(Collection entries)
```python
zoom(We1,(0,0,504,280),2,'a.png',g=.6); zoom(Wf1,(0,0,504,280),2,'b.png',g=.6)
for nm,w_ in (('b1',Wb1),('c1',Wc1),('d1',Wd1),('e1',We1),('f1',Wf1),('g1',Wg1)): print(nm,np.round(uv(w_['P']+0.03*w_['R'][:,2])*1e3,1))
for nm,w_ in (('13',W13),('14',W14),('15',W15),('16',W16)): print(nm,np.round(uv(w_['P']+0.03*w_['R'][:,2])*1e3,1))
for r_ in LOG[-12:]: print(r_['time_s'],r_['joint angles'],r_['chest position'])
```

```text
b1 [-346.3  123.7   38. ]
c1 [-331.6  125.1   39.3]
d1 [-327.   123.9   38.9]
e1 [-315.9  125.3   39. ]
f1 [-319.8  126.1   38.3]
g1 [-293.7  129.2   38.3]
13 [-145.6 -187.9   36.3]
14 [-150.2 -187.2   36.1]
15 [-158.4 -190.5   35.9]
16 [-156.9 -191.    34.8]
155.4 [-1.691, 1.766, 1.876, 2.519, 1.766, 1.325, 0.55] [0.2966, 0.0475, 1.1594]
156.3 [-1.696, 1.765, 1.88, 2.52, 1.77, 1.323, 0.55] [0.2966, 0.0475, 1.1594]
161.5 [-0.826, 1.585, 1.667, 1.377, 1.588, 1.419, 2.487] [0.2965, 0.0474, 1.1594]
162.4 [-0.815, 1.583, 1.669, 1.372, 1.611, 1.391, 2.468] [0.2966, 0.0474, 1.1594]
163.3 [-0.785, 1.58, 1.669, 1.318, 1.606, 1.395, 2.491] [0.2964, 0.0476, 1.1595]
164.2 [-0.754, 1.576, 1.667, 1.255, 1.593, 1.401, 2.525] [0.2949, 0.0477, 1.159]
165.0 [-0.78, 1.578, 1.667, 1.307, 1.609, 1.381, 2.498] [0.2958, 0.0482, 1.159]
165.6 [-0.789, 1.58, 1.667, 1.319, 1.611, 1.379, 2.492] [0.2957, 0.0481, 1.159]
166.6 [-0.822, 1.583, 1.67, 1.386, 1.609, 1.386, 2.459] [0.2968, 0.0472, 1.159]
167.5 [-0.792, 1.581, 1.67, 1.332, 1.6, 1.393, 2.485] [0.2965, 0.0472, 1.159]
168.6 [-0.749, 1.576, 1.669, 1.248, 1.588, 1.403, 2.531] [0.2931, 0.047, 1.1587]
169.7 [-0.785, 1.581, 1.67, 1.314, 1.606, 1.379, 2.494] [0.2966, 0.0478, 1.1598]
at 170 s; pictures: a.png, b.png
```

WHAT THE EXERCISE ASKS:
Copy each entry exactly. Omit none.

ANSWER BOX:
```python
zoom(We1,(0,0,504,280),2,'a.png',g=.6); zoom(Wf1,(0,0,504,280),2,'b.png',g=.6)
for nm,w_ in (('b1',Wb1),('c1',Wc1),('d1',Wd1),('e1',We1),('f1',Wf1),('g1',Wg1)): print(nm,np.round(uv(w_['P']+0.03*w_['R'][:,2])*1e3,1))
for nm,w_ in (('13',W13),('14',W14),('15',W15),('16',W16)): print(nm,np.round(uv(w_['P']+0.03*w_['R'][:,2])*1e3,1))
for r_ in LOG[-12:]: print(r_['time_s'],r_['joint angles'],r_['chest position'])
```

```text
b1 [-346.3  123.7   38. ]
c1 [-331.6  125.1   39.3]
d1 [-327.   123.9   38.9]
e1 [-315.9  125.3   39. ]
f1 [-319.8  126.1   38.3]
g1 [-293.7  129.2   38.3]
13 [-145.6 -187.9   36.3]
14 [-150.2 -187.2   36.1]
15 [-158.4 -190.5   35.9]
16 [-156.9 -191.    34.8]
155.4 [-1.691, 1.766, 1.876, 2.519, 1.766, 1.325, 0.55] [0.2966, 0.0475, 1.1594]
156.3 [-1.696, 1.765, 1.88, 2.52, 1.77, 1.323, 0.55] [0.2966, 0.0475, 1.1594]
161.5 [-0.826, 1.585, 1.667, 1.377, 1.588, 1.419, 2.487] [0.2965, 0.0474, 1.1594]
162.4 [-0.815, 1.583, 1.669, 1.372, 1.611, 1.391, 2.468] [0.2966, 0.0474, 1.1594]
163.3 [-0.785, 1.58, 1.669, 1.318, 1.606, 1.395, 2.491] [0.2964, 0.0476, 1.1595]
164.2 [-0.754, 1.576, 1.667, 1.255, 1.593, 1.401, 2.525] [0.2949, 0.0477, 1.159]
165.0 [-0.78, 1.578, 1.667, 1.307, 1.609, 1.381, 2.498] [0.2958, 0.0482, 1.159]
165.6 [-0.789, 1.58, 1.667, 1.319, 1.611, 1.379, 2.492] [0.2957, 0.0481, 1.159]
166.6 [-0.822, 1.583, 1.67, 1.386, 1.609, 1.386, 2.459] [0.2968, 0.0472, 1.159]
167.5 [-0.792, 1.581, 1.67, 1.332, 1.6, 1.393, 2.485] [0.2965, 0.0472, 1.159]
168.6 [-0.749, 1.576, 1.669, 1.248, 1.588, 1.403, 2.531] [0.2931, 0.047, 1.1587]
169.7 [-0.785, 1.581, 1.67, 1.314, 1.606, 1.379, 2.494] [0.2966, 0.0478, 1.1598]
at 170 s; pictures: a.png, b.png
```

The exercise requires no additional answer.